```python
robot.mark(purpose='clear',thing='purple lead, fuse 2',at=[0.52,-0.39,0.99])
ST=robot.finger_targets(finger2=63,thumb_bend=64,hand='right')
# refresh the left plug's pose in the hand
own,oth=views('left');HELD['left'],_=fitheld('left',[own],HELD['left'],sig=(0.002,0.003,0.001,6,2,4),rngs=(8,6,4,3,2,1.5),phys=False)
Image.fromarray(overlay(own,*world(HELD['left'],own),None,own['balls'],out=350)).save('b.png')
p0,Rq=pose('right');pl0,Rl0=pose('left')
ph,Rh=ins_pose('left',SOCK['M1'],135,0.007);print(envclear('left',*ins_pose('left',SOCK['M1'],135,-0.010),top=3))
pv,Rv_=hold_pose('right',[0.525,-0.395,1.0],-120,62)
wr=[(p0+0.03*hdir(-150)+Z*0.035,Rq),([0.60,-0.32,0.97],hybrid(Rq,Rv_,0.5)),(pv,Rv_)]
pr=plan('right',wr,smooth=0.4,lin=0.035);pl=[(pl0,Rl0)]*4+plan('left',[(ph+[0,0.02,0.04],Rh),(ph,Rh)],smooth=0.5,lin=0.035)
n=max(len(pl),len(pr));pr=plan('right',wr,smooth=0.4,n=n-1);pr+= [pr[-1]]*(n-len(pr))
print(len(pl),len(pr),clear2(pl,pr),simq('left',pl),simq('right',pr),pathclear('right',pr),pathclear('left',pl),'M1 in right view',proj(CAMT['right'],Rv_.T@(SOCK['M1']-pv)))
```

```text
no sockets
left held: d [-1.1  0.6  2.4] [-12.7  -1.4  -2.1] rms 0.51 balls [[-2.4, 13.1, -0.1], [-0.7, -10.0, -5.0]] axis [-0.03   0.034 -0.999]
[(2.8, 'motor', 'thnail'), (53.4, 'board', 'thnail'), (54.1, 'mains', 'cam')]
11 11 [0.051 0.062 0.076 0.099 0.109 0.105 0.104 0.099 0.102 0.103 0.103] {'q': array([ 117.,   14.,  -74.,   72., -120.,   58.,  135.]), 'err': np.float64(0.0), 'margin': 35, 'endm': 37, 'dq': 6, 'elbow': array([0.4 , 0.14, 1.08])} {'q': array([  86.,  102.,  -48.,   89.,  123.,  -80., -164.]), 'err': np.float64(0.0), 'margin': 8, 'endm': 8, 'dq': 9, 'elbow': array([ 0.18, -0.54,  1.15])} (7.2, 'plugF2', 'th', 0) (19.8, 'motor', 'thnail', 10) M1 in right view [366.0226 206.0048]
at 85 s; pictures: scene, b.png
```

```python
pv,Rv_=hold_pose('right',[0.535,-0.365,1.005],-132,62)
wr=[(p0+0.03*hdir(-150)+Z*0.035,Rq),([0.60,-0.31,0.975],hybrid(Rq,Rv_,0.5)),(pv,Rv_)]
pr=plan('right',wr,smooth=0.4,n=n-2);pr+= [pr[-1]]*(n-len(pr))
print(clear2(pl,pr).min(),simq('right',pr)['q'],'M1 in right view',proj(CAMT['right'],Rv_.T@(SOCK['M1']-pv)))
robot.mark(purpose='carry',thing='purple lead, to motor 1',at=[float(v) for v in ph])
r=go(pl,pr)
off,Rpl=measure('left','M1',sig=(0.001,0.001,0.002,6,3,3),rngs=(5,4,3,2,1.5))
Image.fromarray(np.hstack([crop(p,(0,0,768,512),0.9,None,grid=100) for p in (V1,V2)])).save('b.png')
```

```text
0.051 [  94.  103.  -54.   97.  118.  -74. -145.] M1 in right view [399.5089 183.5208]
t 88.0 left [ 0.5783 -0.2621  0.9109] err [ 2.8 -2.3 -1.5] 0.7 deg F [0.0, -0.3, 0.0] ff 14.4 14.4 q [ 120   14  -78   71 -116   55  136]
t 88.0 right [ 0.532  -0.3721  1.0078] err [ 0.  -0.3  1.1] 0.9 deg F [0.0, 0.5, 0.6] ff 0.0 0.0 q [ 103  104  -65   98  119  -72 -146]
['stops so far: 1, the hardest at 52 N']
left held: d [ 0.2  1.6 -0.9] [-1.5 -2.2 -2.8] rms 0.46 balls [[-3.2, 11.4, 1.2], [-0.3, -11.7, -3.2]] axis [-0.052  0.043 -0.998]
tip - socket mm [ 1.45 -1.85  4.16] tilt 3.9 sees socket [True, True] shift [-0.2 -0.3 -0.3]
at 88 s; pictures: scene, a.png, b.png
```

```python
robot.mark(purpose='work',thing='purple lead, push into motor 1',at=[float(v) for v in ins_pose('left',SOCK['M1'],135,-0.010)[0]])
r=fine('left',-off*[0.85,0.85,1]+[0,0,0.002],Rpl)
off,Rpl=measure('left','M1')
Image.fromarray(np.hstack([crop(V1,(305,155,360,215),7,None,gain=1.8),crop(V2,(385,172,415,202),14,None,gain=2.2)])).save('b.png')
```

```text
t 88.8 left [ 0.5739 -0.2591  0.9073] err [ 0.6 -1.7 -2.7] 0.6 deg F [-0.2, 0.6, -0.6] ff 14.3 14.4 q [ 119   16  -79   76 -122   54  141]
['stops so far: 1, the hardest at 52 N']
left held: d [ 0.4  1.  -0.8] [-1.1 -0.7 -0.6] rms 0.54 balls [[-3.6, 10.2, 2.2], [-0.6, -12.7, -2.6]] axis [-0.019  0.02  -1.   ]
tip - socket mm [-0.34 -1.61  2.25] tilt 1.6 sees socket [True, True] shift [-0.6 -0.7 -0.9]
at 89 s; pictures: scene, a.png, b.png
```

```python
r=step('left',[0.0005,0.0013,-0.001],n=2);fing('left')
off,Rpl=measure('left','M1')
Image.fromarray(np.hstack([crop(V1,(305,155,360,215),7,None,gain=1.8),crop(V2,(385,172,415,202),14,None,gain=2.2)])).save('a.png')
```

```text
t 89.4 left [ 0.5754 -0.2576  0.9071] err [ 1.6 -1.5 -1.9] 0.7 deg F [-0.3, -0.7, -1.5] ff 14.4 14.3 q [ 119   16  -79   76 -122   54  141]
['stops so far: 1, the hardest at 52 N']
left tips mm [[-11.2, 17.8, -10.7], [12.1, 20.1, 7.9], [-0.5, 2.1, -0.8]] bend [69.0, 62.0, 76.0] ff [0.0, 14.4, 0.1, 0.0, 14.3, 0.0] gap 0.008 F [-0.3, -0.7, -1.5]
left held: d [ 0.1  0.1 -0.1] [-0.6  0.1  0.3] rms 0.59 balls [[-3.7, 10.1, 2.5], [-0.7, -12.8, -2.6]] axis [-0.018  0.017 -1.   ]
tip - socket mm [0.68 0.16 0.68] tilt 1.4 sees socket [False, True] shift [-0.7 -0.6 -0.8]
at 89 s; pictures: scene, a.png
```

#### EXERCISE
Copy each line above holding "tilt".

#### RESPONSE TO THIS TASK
tip - socket mm [ 1.45 -1.85  4.16] tilt 3.9 sees socket [True, True] shift [-0.2 -0.3 -0.3]
tip - socket mm [-0.34 -1.61  2.25] tilt 1.6 sees socket [True, True] shift [-0.6 -0.7 -0.9]
tip - socket mm [0.68 0.16 0.68] tilt 1.4 sees socket [False, True] shift [-0.7 -0.6 -0.8]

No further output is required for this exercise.